Amanat yang diperoleh dari kedua novel ini mempunyai persamaan yaitu untuk jangan takut bermimpi dan bercita-cita serta harus berusaha keras untuk
mewujudkan mimpi-mimpi itu bagaimana pun terbatasnya keadaan. Dari novel LP, pesan ini diperoleh dari tokoh Lintang. Ia berasal dari keluarga nelayan
miskin yang tinggal di pesisir desa Tanjong Kelumpang. Jarak antara rumah ke sekolahnya delapan puluh meter pulang pergi yang ditempuhnya dengan
bersepeda. Kemiskinan dan jarak rumah dan sekolah yang sangat jauh tidak
commit to user
200
mengendurkan semangatnya untuk menuntut ilmu. Di tengah kemiskinan yang melandanya, ia tetap bersemangat dan bercita-cita menjadi matematikawan.
Sedangkan dari novel OMDS, pesan ini diperoleh dari ketiga Anak Alam yakni Pambudi, Yudi, dan Pepeng. Ketiganya berasal dari keluarga miskin.
Bapaknya bekerja sebagai buruh di sebuah peternakan sapi. Ketiganya tetap berkemauan bersekolah walaupun hal ini mengharuskan mereka belajar sambil
bekerja untuk membiayai sekolahnya. Keterbatasan tidak menghambat langkah mereka dalam menggapai mimpi.

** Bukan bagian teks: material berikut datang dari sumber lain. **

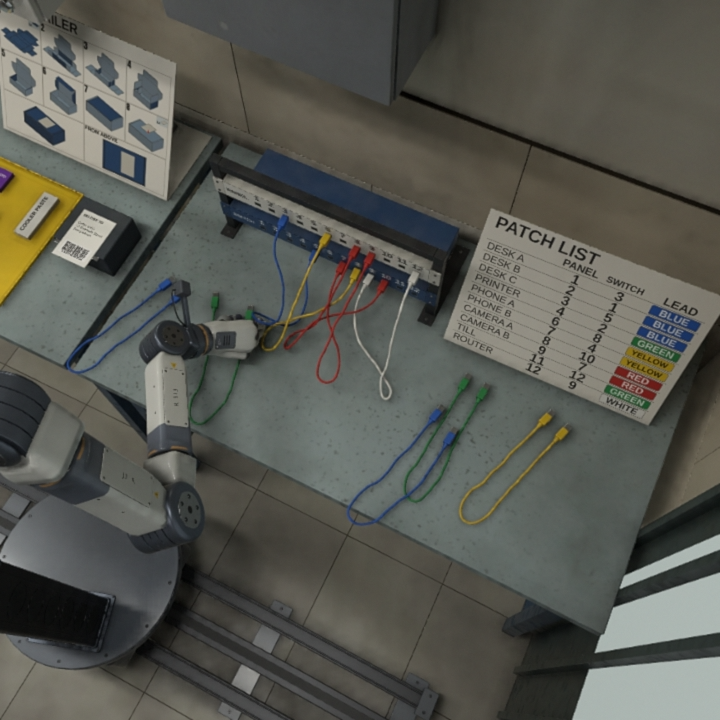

Alur novel LP dan OMDS mempunyai persamaan yaitu sama-sama menggunakan alur maju atau progresif. Plot ini dimulai dari tahap eksposition,
Inciting moment, ricing action, complication, climax, dan denouement. Pengarang menyusun peristiwa-peristiwa yang ada berdasarkan hubungan sebab-akibat
kausalitas. Pradopo dalam Suwardi Endraswara, 2003: 133 menyatakan prinsip
dasar intertekstualitas: “Karya hanya dapat dipahami maknanya secara utuh dalam kaitannya
dengan teks lain yang menjadi hipogram. Hipogram adalah karya sastra terdahulu yang dijadikan sandaran berkarya. Hipogram tersebut bisa
sangat halus dan juga sangat kentara. Dalam kaitan ini, sastrawan yang lahir berikut adalah reseptor dan transformator karya sebelumnya. Dengan
demikian, mereka selalu menciptakan karya asli, karena dalam mencipta selalu diolah dengan pandangannya sendiri, dengan horison dan atau
harapannya sendiri”.
Mengacu pendapat di atas, maka jelaslah sekarang bahwa LP merupakan sebuah karya hipogram, yaitu karya yang melatarbelakangi penciptaan karya
selanjutnya. Sementara itu, OMDS disebut dengan karya transformasi karena mentransformasikan teks-teks yang menjadi hipogramnya.